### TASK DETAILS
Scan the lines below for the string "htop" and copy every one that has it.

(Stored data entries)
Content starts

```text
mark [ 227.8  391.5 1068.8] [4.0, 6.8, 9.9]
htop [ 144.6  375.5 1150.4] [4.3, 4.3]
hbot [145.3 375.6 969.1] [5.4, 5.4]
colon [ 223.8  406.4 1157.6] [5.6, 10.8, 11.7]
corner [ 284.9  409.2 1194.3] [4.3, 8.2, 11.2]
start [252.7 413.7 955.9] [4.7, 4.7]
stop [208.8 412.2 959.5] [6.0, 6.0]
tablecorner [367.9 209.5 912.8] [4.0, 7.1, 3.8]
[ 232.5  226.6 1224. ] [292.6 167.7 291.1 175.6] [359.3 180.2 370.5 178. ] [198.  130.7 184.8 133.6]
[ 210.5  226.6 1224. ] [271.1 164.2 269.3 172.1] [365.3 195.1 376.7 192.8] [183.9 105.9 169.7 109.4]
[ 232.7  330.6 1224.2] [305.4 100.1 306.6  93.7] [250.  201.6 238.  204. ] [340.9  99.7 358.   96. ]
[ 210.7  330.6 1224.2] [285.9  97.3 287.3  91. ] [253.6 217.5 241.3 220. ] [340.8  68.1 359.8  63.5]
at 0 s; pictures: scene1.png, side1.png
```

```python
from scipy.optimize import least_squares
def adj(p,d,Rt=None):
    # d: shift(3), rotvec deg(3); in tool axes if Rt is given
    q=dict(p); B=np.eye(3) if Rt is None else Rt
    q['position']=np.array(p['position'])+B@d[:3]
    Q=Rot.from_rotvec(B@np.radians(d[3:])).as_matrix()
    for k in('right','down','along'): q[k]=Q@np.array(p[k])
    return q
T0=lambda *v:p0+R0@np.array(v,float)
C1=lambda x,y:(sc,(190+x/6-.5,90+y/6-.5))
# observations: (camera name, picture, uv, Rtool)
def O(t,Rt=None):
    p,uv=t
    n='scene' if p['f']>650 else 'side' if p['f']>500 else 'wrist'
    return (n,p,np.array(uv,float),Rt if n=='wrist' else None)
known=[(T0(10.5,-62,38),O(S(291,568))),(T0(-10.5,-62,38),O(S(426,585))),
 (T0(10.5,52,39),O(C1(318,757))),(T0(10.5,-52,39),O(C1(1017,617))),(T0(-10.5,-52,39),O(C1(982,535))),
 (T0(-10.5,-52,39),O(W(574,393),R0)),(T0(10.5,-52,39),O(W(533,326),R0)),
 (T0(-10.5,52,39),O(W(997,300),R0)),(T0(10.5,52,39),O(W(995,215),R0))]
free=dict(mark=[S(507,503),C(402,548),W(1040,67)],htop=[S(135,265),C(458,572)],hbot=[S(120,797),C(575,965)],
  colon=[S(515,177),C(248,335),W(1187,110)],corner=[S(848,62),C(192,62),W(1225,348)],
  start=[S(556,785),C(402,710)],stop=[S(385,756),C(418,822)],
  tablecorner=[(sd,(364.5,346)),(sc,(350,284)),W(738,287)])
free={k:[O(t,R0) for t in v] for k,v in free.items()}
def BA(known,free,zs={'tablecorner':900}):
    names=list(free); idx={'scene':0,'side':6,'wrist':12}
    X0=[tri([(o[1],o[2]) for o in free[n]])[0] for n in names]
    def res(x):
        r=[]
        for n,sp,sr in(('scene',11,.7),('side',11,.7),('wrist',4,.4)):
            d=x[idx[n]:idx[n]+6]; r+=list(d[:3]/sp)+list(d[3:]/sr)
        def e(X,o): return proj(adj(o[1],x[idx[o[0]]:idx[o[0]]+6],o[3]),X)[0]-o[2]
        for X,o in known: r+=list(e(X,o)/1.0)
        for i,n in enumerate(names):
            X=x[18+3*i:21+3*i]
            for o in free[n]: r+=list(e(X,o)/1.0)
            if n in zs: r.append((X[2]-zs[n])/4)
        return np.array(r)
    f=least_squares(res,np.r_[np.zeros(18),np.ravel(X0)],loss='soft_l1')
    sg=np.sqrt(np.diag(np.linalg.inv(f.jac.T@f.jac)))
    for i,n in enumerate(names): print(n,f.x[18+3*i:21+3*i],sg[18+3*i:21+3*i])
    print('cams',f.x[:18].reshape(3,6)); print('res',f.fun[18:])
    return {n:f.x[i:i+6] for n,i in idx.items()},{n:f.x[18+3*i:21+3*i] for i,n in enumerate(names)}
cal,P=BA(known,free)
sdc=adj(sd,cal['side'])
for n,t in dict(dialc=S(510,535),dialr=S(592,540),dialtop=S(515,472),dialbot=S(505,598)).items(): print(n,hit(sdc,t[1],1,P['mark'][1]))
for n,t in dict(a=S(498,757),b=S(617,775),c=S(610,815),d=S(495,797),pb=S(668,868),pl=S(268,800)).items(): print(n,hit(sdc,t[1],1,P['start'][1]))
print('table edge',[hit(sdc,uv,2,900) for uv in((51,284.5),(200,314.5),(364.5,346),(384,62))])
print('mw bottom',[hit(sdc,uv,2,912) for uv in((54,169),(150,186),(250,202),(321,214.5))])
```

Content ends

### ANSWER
htop [ 144.6  375.5 1150.4] [4.3, 4.3]
free=dict(mark=[S(507,503),C(402,548),W(1040,67)],htop=[S(135,265),C(458,572)],hbot=[S(120,797),C(575,965)],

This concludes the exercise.